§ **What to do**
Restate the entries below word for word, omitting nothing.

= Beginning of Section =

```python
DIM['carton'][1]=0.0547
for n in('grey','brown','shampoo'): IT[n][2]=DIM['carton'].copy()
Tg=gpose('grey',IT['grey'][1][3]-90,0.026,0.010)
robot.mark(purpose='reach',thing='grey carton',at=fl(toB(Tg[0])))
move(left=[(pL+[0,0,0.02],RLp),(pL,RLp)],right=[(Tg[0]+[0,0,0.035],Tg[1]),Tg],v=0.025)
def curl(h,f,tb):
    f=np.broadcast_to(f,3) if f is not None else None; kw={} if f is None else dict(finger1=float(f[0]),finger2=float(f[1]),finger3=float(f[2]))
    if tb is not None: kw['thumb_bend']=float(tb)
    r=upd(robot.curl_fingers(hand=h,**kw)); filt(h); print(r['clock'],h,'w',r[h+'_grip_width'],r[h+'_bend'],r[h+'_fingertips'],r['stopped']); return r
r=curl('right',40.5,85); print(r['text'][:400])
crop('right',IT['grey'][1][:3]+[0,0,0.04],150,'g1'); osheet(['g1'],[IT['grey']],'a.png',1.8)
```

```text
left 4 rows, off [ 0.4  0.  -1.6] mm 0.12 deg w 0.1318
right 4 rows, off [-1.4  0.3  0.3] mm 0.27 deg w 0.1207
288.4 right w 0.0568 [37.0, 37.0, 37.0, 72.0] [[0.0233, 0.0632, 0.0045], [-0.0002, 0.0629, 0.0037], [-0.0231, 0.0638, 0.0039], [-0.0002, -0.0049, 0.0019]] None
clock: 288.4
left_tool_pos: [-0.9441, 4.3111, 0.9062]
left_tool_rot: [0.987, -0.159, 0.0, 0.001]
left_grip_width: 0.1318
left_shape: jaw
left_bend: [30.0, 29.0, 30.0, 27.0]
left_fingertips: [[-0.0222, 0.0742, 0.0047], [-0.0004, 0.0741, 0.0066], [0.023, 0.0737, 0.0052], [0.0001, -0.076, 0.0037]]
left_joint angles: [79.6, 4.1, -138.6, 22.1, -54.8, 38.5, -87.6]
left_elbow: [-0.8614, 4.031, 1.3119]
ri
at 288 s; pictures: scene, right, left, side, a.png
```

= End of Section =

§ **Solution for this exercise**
```python
DIM['carton'][1]=0.0547
for n in('grey','brown','shampoo'): IT[n][2]=DIM['carton'].copy()
Tg=gpose('grey',IT['grey'][1][3]-90,0.026,0.010)
robot.mark(purpose='reach',thing='grey carton',at=fl(toB(Tg[0])))
move(left=[(pL+[0,0,0.02],RLp),(pL,RLp)],right=[(Tg[0]+[0,0,0.035],Tg[1]),Tg],v=0.025)
def curl(h,f,tb):
    f=np.broadcast_to(f,3) if f is not None else None; kw={} if f is None else dict(finger1=float(f[0]),finger2=float(f[1]),finger3=float(f[2]))
    if tb is not None: kw['thumb_bend']=float(tb)
    r=upd(robot.curl_fingers(hand=h,**kw)); filt(h); print(r['clock'],h,'w',r[h+'_grip_width'],r[h+'_bend'],r[h+'_fingertips'],r['stopped']); return r
r=curl('right',40.5,85); print(r['text'][:400])
crop('right',IT['grey'][1][:3]+[0,0,0.04],150,'g1'); osheet(['g1'],[IT['grey']],'a.png',1.8)
```

```text
left 4 rows, off [ 0.4  0.  -1.6] mm 0.12 deg w 0.1318
right 4 rows, off [-1.4  0.3  0.3] mm 0.27 deg w 0.1207
288.4 right w 0.0568 [37.0, 37.0, 37.0, 72.0] [[0.0233, 0.0632, 0.0045], [-0.0002, 0.0629, 0.0037], [-0.0231, 0.0638, 0.0039], [-0.0002, -0.0049, 0.0019]] None
clock: 288.4
left_tool_pos: [-0.9441, 4.3111, 0.9062]
left_tool_rot: [0.987, -0.159, 0.0, 0.001]
left_grip_width: 0.1318
left_shape: jaw
left_bend: [30.0, 29.0, 30.0, 27.0]
left_fingertips: [[-0.0222, 0.0742, 0.0047], [-0.0004, 0.0741, 0.0066], [0.023, 0.0737, 0.0052], [0.0001, -0.076, 0.0037]]
left_joint angles: [79.6, 4.1, -138.6, 22.1, -54.8, 38.5, -87.6]
left_elbow: [-0.8614, 4.031, 1.3119]
ri
at 288 s; pictures: scene, right, left, side, a.png
```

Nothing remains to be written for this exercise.